There’s also evidence that immigration reform would benefit the economy overall, not just corporate interests. A recent study by Douglas Holtz-Eakin, president of the American Action Forum and a former director of the non-partisan Congressional Budget Office, concluded: “A benchmark immigration reform would raise the pace of economic growth by nearly a percentage point over the near term, raise GDP per capita by over $1,500, and reduce the cumulative deficit by over $2.5 trillion.”


Some polls show waning resistance from Republican voters. A survey sponsored by pro-reform groups and conducted by The Winston Group, a Republican polling firm, found 67 percent of Republicans support the provisions in the bill—even after they are told a number of criticisms, including that it was written in secret and rushed. A majority of Republicans also said they think the bill will benefit the economy.


“We know the opposition is going to throw the kitchen sink at us, and we wanted to make sure we tested that kitchen sink,” said Ali Noorani, executive director of the National Immigration Forum, one of the survey’s sponsors. “Republicans and Democrats on the Hill have a real opening and opportunity to fix our immigration system.”


Noorani and another backer of the poll, Grover Norquist of Americans for Tax Reform, rejected the criticism that the legislation was written to boost special interests. “If there are areas where there’s lack of fairness or need to make something general as oppose to specific, that can happen on floor of the Senate,” Norquist said. “It’s not like we put this together last night and you don’t have time to read it.”

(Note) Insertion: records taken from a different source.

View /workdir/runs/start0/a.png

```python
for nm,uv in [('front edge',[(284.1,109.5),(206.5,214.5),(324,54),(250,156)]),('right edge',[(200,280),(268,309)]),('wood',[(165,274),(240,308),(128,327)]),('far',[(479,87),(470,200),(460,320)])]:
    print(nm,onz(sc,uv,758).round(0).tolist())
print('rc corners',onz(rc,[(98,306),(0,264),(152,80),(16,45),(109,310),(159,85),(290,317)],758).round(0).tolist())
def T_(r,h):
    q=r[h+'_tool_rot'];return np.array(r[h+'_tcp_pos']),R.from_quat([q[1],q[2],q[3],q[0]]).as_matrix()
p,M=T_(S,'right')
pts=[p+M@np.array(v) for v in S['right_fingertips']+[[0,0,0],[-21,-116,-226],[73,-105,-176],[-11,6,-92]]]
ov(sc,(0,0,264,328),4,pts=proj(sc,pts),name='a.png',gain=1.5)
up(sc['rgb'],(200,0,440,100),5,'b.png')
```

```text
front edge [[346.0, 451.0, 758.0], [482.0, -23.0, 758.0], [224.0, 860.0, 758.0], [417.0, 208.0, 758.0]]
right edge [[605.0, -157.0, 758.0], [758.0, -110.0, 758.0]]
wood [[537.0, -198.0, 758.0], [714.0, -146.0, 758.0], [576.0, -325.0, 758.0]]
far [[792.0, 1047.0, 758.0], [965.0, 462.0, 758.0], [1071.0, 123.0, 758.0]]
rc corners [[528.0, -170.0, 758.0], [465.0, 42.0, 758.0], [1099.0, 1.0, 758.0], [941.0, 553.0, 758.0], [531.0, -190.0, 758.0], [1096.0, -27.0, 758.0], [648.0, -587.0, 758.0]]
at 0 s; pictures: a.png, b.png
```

Efforts to sell the legislation to rank-and-file Republicans suffered a minor setback this week when Sen. Rand Paul of Kentucky, who boasts strong ties to the conservative grassroots, cautioned against immigration reform in the wake of the bombings at the Boston Marathon. Paul, who had suggested he was on board with reformers in a speech to the U.S. Hispanic Chamber of Commerce in March, now says that “comprehensive immigration reform requires a strong national security, and until we can fully understand the systematic failures that enabled two individuals to immigrate to the United States from an area known for being hotbed of Islamic extremism, we should not proceed,” according to written statement.


Another tea-party hero, Sen. Mike Lee, R-Utah, was initially involved in immigration talks but walked away from the bipartisan group of eight senators leading the charge in January. That left Rubio, a career politician who has pitched himself as a man of the people, as the bill’s strongest advocate to the grassroots.